Generally, most household appliances are rated on how much power they require to function. Electrical devices have a sticker on the back of the unit indicating their power rating in Watts (W = voltage x current)

This is why knowing the energy capacity can be much more useful than knowing the charge capacity, assuming your goal is to power household appliances with your battery system


BATTERY CAPACITY vs. BATTERY LIFE

It is quite common for people to confuse battery capacity with battery life at first. We recommend knowing the difference before buying any battery as there is an incredibly big difference between the two.

Battery Capacity

As we have already mentioned, battery capacity is defined as the total amount of electricity generated due to electrochemical reactions in the battery and is expressed in ampere hours (Ah), watt hours (Wh) or kilowatt hours (kWh).
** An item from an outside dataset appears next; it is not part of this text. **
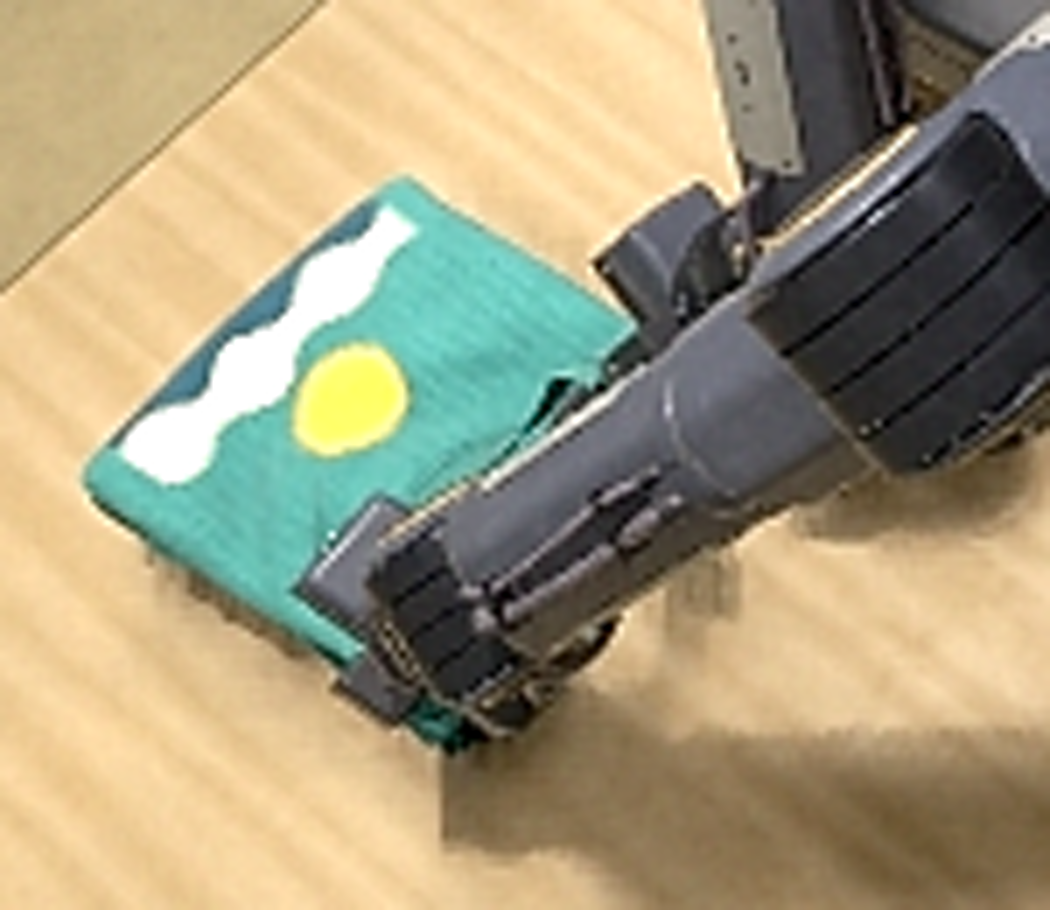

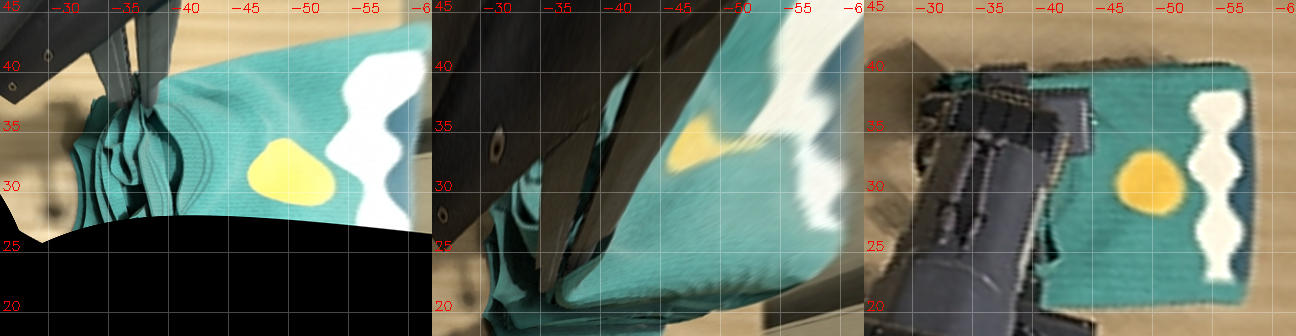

This is the measurement which indicates what your battery will be able to power and for how long.

Battery Life

Battery life on the other hand indicates how many life cycles it has before it starts degrading. The biggest influencing factor here is the battery type/ chemistry.

ChemistryShelf LifeCycle Life
Alkaline5-10 YearsNone
Carbon Zinc3-5 YearsNone
Lithium Non-Rechargeable10-12 YearsNone
Nickel Cadmium1.5-3 Years1,000 +
Nickel Metal Hydride3-5 Years 700-1,000
Lithium Rechargeable2-4 Years600-1,000
Lead Acid6 Months Varies, see above
LiFePO410 + years3500 +

As you can see, cycle life varies greatly. This is why working out your levelized cost of storage (LCOS) is so important when buying a battery.

For example, let's say you are looking to buy a 100Ah battery, and that you are trying to decide between a lead-acid or LiFePO4 battery:

LiFePO4 (100Ah/12V)Lead-Acid (100Ah/12V)
Upfront Cost739.99 USD174.99 USD
Depth of discharge80%50%
Life cycles3600 700
kWh overtime3,456 kWh420 kWh
LCOS0.214 USD/kWh0.417 USD/kWh

To calculate LCOS you need to know the total energy output of the battery and the total upfront cost, along with the batteries DOP.

As you can see, overtime the LiFePO4 battery is roughly 2 times cheaper and lasts 5X as long. This is why BLUETTI only uses LiFePO4 batteries in their power stations.



FINAL THOUGHTS

We hope you found this article informative. Remember, when working out your battery’s capacity, it is also important to work out its LCOS. By doing this, you will ensure you are getting the best value for your money overtime.

Additionally, a batteries charge capacity (Ah) can be converted to energy capacity by simply multiplying its voltage (V) by its nominal capacity (Ah).